Approximately 3 million humans in a population of 7 billion are sSMC carriers and sSMCs can originate from any of the human chromosomes.[5] If the same sSMC is present in one of the parents of a fetus, it is a familial sSMC and usually does not lead to a particular phenotype. In the case of a de novo sSMC, phenotypic effects can be present because of extra genetic sequences of the sSMC.[5] sSMCs can additionally be present in a karyotype of 46 normal chromosomes, in a numerically abnormal karyotype (e.g. Klinefelter syndrome or Down syndrome), or in a structurally abnormal but balanced karyotype.[6] Although sSMCs are present in 0.075% of “unselected” prenatal individuals, they can only be detected in 0.044% of postnatal cases. The reduced rate of sSMCs in postnatal cases compared to prenatal can be due to: (i) the effect of maternal age on the need for prenatal diagnosis,[4] (ii) karyotyping, as an invasive prenatal diagnosis method, is carried out in one-third of the cases with a suspected condition, and (iii) the fact that 4.4% of sSMC pregnancies end with stillbirth or spontaneous abortion.[3]

There are a few reports regarding the coincidence of Klinefelter syndrome and sSMCs. For the first time in 1997, Manea et al. presented a Klinefelter case with a marker chromosome in a 2.5-year-old male having developmental delay. That patient was the first case of ring(X) chromosome described in a 47,XXY patient using FISH analysis with an X chromosome paint.[9] In 2005, Liehr et al. presented the second case with 48,XXY,+mar karyotype determined by conventional cytogenetic analysis. Using centromere-specific multicolor FISH (cenM-FISH) and a specific subcentromere-specific (subcenM-FISH) probe, the origin of sSMC was recognized as dic(9)(:p12-->q11.1:q11.1-->p11.1:).[8] In 2005, Weimer et al.[10] reported a case of a boy with signs of Klinefelter syndrome, additional mild facial dysmorphic features, and severe speech delay. They identified the boy as a Klinefelter case possessing two different sSMCs. They were characterized by applying FISH analysis and PCR using several Y-chromosome microsatellite markers. One of the two sSMCs was a ring Y chromosome containing the SRY region and the other was the pericentromeric region of chromosome 8.[10] In 2012, Gulten et al. reported another Klinefelter case with marker chromosome originated from chromosome 9.[7] They applied FISH analysis to identify the marker chromosome using the LSI p16 (9p21) SpectrumOrange/CEP 9 SpectrumGreen Probe (Vysis CDKN2A/CEP 9 FISH Probe).[7]

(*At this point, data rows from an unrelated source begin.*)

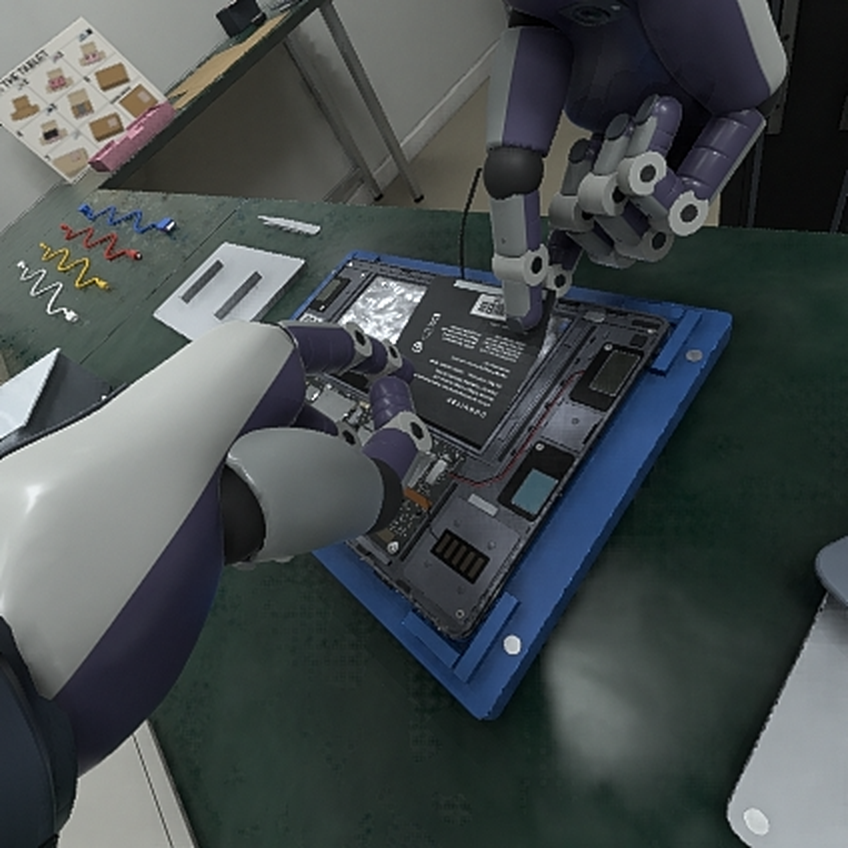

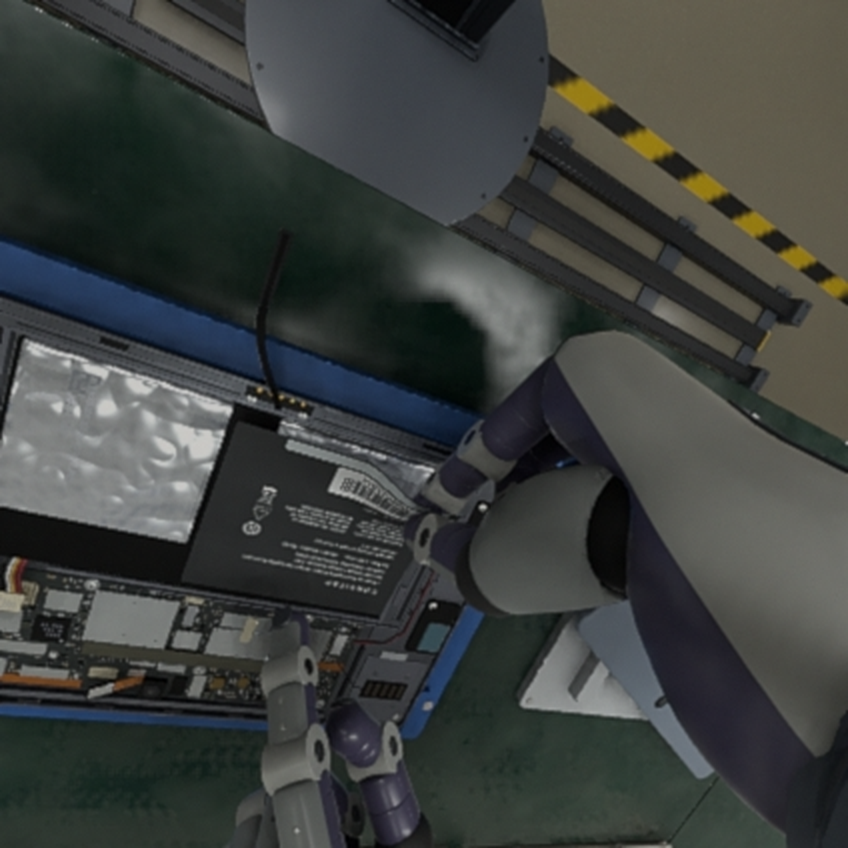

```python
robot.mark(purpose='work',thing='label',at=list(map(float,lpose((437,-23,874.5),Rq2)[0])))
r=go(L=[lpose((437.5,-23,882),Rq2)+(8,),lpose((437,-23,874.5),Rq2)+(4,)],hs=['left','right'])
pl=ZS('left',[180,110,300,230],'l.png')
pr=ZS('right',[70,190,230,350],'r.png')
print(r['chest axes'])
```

In contrast to all previous reports, we have identified a prenatal case. QF-PCR and karyotype analysis showed an extra chromosome X that was compatible with Klinefelter syndrome. In-house developed QF-PCR revealed trisomy for the short arm of chromosome 18. Since all markers with trisomic pattern belong to the short arm of chromosome 18, in FISH analysis we used probes for the subtelomeric region of the short arm of chromosome 18. For the characterization of the sSMC centromere, chromosome 18 centromere-specific probe (D18Z1) was used. Results from the FISH analysis was in agreement with the QF-PCR outcome and confirmed that sSMC is a derivative of chromosome 18. Since the origin of extra X chromosome and sSMC was maternal, the role of advanced maternal age in chromosomal aneuploidies was reconfirmed.

Conclusion

The first case of the coincidence of Klinefelter syndrome with sSMC derived chromosome 18 is reported. The usefulness of QF-PCR and FISH techniques for the characterization of sSMCs content is demonstrated.